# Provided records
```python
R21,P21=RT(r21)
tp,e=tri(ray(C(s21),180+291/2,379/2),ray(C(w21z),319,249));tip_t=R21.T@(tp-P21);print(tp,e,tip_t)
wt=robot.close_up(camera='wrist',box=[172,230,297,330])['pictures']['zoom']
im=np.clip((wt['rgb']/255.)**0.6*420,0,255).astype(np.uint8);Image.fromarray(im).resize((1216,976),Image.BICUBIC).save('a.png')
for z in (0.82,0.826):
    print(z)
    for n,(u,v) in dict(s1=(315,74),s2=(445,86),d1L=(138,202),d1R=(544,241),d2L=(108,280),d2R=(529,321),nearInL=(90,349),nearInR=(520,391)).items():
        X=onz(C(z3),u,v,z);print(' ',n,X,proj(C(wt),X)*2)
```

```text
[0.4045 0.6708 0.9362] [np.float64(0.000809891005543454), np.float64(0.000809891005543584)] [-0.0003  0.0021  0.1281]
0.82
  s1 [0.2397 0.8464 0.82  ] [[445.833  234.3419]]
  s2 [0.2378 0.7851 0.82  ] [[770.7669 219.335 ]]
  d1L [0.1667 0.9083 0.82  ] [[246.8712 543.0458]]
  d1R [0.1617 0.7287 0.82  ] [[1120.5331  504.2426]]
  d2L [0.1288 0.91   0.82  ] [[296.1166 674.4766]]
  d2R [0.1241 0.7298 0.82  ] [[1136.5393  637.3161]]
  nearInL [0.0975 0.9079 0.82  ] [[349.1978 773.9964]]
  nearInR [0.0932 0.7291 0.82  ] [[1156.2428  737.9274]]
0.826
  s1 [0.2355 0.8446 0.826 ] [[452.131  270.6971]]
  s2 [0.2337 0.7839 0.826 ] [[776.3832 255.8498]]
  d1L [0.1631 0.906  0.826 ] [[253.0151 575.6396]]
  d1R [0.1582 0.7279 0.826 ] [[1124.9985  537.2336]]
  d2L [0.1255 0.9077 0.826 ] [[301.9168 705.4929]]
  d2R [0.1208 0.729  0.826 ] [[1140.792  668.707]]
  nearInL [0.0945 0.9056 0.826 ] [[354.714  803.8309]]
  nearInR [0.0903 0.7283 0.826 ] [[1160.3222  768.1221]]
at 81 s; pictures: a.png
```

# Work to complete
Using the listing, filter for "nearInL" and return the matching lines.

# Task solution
    for n,(u,v) in dict(s1=(315,74),s2=(445,86),d1L=(138,202),d1R=(544,241),d2L=(108,280),d2R=(529,321),nearInL=(90,349),nearInR=(520,391)).items():
  nearInL [0.0975 0.9079 0.82  ] [[349.1978 773.9964]]
  nearInL [0.0945 0.9056 0.826 ] [[354.714  803.8309]]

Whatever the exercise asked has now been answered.